As a third-generation semiconductor material, four-hexagonal silicon carbide (4H-SiC) finds wide application in industries. The high efficiency and performance machining of 4H-SiC ceramics have attracted researchers’ more attention. Ultra-precision diamond cutting is generally used to machine high-quality nanoscale surfaces. As a typical hard-to-cut brittle material, 4H-SiC causes significant tool wear during machining. It is necessary to study the effective process parameters and machining methods to improve the machining performance.

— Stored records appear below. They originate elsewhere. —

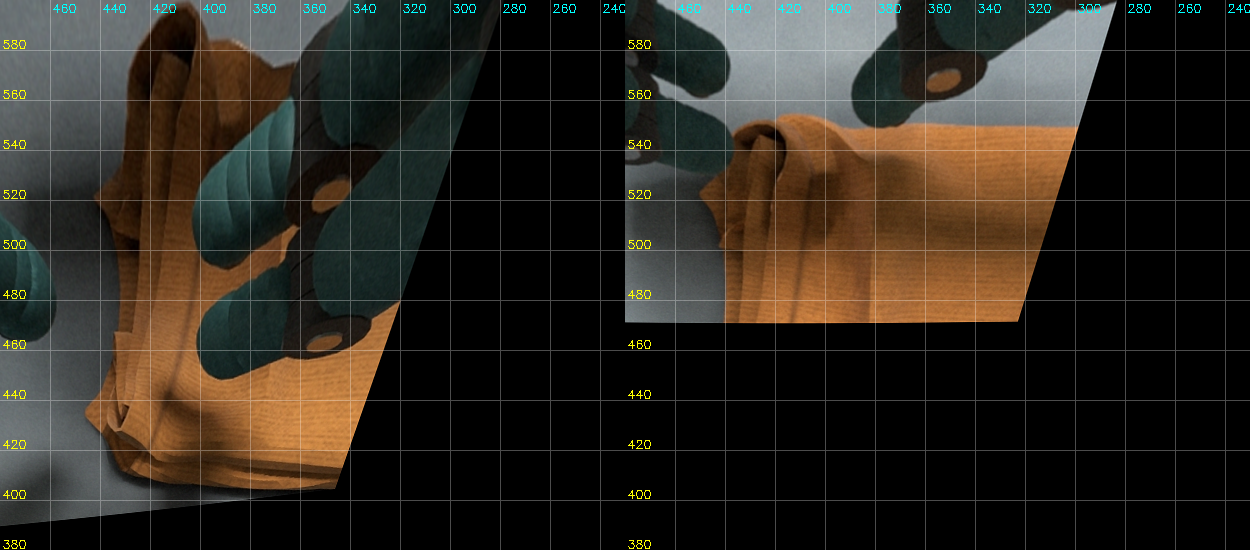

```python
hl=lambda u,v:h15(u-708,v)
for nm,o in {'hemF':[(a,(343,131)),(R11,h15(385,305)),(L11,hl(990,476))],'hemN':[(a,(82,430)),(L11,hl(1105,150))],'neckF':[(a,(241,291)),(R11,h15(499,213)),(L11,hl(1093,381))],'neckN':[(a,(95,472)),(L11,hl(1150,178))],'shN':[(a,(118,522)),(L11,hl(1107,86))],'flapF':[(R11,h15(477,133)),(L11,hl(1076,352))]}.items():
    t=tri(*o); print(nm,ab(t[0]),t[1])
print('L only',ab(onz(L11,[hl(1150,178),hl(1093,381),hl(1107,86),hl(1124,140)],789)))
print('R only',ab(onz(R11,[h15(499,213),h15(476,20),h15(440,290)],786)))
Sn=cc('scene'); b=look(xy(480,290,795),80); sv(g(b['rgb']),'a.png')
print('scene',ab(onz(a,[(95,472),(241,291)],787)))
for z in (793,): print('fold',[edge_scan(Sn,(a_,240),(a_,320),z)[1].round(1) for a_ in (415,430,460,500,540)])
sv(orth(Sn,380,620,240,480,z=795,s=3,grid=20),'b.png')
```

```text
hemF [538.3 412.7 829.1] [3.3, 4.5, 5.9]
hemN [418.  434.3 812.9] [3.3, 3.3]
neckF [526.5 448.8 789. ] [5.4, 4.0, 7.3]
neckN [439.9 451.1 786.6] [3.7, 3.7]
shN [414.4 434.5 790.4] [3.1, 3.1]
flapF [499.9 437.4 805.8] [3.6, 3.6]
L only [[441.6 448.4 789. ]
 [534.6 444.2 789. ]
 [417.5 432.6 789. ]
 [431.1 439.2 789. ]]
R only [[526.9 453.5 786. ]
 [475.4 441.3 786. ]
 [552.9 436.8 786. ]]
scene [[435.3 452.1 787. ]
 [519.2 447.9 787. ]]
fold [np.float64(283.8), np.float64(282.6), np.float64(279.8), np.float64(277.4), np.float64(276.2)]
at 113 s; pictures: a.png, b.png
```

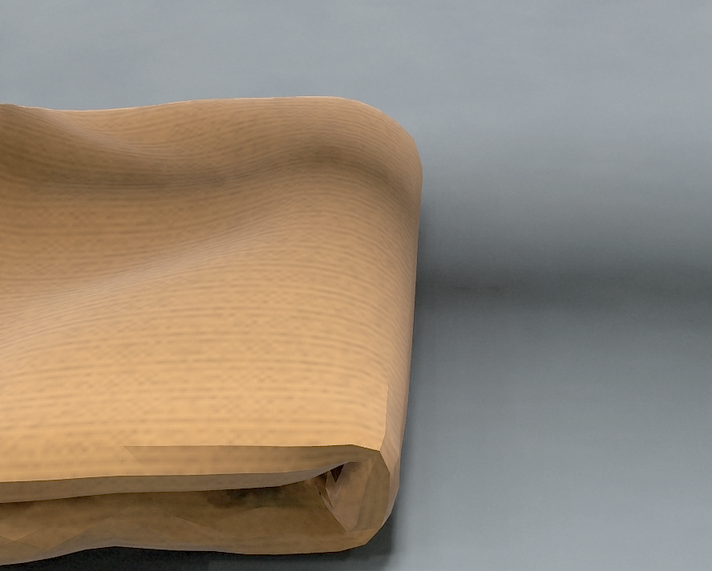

In this study, the molecular dynamic (MD) analysis was used to comparatively investigate the effect of 4H-SiC by implanted different Ga ion implantation doses. The lattice damage, hydrostatic stress, radial distribution function (RDF), and selected area electron diffraction (SAED) were analyzed in detail. The cutting effect of implanted 4H-SiC with different implantation ions was then compared with unimplanted 4H-SiC. The machining properties were characterized by removed material morphological structure, temperature, coordination number, and stress distribution. The results provided an understanding of the mechanism of ion implantation-assisted nano-cutting. Besides, the effect of ion implantation-assisted and stress-assisted combined nano-cutting 4H-SiC was also investigated. The results demonstrated that the combination of ion implantation-assisted and stress-assisted could effectively decrease the cutting force and stresses, thus improving the machining efficiency and machinability of 4H-SiC.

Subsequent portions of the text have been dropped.